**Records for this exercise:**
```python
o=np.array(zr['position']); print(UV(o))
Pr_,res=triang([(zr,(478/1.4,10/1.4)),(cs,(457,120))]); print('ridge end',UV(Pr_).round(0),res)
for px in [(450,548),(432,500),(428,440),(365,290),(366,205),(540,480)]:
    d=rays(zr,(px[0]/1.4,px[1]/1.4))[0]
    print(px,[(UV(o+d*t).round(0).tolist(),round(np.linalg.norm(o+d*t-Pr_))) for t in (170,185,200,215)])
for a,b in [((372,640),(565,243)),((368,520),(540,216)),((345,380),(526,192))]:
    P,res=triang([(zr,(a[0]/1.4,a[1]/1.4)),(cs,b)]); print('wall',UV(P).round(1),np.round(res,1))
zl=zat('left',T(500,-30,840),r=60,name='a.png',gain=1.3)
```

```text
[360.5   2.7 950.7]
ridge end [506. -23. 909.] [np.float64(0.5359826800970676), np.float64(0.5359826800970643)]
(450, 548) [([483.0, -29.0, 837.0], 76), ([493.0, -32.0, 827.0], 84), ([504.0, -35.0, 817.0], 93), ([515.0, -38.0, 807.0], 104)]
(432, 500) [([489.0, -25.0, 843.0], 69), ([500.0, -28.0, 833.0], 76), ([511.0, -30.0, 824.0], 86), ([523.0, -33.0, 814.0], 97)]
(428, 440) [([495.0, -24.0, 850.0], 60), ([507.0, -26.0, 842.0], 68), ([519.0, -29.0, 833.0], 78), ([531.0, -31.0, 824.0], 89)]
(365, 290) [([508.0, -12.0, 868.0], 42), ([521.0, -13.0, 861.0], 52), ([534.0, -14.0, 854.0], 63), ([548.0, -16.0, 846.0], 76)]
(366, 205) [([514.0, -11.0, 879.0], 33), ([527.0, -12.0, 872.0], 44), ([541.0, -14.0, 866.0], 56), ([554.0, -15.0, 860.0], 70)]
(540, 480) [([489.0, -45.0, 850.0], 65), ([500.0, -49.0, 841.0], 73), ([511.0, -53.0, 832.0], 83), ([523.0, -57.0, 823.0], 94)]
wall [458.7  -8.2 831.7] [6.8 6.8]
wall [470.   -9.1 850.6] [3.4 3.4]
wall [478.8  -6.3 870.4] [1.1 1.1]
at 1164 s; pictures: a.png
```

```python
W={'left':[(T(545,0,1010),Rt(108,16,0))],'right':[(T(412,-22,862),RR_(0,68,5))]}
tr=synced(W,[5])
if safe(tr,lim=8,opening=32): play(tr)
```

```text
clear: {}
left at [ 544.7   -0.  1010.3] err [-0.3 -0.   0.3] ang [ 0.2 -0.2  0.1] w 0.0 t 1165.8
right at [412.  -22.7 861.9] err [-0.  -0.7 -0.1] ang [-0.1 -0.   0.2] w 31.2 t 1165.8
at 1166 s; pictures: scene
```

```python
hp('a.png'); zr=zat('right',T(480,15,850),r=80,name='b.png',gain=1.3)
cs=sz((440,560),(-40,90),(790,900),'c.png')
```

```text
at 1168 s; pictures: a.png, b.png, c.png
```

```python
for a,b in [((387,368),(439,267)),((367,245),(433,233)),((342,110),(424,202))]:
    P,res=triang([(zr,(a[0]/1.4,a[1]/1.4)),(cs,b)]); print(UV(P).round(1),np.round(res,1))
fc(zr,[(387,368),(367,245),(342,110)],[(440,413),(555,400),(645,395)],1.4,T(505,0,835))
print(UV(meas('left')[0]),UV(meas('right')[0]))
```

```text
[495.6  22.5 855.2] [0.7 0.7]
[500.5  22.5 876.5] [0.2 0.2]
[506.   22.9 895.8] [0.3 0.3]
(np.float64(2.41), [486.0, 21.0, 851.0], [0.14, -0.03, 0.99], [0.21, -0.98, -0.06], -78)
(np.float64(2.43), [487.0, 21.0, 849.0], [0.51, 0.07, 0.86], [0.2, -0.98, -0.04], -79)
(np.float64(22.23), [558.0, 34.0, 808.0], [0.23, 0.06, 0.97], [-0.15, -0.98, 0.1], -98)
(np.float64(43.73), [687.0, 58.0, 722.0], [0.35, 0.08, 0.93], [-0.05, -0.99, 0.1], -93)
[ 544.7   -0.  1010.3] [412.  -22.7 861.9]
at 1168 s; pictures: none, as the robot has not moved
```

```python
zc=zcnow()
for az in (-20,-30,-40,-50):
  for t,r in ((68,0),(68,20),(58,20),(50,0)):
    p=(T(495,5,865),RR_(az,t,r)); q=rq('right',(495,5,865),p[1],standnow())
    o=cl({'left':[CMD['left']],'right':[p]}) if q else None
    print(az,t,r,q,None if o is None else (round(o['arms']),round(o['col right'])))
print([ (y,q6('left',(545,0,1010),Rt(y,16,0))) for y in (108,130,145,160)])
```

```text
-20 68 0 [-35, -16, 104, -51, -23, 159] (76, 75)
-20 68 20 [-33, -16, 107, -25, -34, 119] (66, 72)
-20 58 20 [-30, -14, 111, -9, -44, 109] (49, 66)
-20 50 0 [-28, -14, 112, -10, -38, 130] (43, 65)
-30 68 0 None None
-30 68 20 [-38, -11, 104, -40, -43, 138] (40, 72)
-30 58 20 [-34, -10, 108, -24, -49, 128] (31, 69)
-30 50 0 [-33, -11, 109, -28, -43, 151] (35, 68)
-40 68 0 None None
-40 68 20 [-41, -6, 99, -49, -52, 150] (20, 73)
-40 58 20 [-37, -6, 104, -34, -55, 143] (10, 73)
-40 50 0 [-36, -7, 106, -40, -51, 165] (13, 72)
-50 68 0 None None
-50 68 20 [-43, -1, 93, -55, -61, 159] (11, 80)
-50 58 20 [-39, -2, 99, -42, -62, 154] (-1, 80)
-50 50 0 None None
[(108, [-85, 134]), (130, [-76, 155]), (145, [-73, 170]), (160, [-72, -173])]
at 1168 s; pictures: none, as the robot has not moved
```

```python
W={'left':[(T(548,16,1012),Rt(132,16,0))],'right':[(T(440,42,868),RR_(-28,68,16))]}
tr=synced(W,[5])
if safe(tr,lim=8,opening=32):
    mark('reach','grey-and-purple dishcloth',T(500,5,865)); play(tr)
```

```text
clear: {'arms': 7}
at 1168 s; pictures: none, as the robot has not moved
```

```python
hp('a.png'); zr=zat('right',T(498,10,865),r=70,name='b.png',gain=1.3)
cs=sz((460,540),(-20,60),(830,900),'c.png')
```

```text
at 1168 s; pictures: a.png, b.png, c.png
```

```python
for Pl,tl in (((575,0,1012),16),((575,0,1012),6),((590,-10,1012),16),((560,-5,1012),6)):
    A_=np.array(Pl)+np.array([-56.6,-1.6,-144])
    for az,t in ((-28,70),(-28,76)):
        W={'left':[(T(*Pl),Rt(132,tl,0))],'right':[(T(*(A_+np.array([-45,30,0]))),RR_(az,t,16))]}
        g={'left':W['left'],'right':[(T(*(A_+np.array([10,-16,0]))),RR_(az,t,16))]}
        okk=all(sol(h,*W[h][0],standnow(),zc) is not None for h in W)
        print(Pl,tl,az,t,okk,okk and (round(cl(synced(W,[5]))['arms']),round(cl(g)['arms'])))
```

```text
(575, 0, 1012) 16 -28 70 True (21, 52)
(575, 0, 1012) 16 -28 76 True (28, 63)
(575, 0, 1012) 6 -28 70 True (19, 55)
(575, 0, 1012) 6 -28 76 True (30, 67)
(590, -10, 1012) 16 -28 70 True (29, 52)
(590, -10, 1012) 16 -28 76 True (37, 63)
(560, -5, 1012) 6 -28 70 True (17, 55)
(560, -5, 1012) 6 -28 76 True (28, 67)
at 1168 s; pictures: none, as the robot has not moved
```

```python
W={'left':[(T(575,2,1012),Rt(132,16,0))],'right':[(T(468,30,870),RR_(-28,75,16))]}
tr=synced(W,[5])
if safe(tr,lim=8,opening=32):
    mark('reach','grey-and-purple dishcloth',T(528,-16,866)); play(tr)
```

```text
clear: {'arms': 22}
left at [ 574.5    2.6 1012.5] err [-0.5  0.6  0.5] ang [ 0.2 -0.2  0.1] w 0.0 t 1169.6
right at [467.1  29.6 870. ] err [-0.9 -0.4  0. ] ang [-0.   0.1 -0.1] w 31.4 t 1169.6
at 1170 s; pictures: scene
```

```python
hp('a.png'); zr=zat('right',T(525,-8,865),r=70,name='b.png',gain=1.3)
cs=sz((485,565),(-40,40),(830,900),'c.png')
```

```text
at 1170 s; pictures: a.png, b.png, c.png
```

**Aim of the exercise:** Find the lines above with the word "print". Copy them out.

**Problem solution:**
o=np.array(zr['position']); print(UV(o))
Pr_,res=triang([(zr,(478/1.4,10/1.4)),(cs,(457,120))]); print('ridge end',UV(Pr_).round(0),res)
    print(px,[(UV(o+d*t).round(0).tolist(),round(np.linalg.norm(o+d*t-Pr_))) for t in (170,185,200,215)])
    P,res=triang([(zr,(a[0]/1.4,a[1]/1.4)),(cs,b)]); print('wall',UV(P).round(1),np.round(res,1))
    P,res=triang([(zr,(a[0]/1.4,a[1]/1.4)),(cs,b)]); print(UV(P).round(1),np.round(res,1))
print(UV(meas('left')[0]),UV(meas('right')[0]))
    print(az,t,r,q,None if o is None else (round(o['arms']),round(o['col right'])))
print([ (y,q6('left',(545,0,1010),Rt(y,16,0))) for y in (108,130,145,160)])
        print(Pl,tl,az,t,okk,okk and (round(cl(synced(W,[5]))['arms']),round(cl(g)['arms'])))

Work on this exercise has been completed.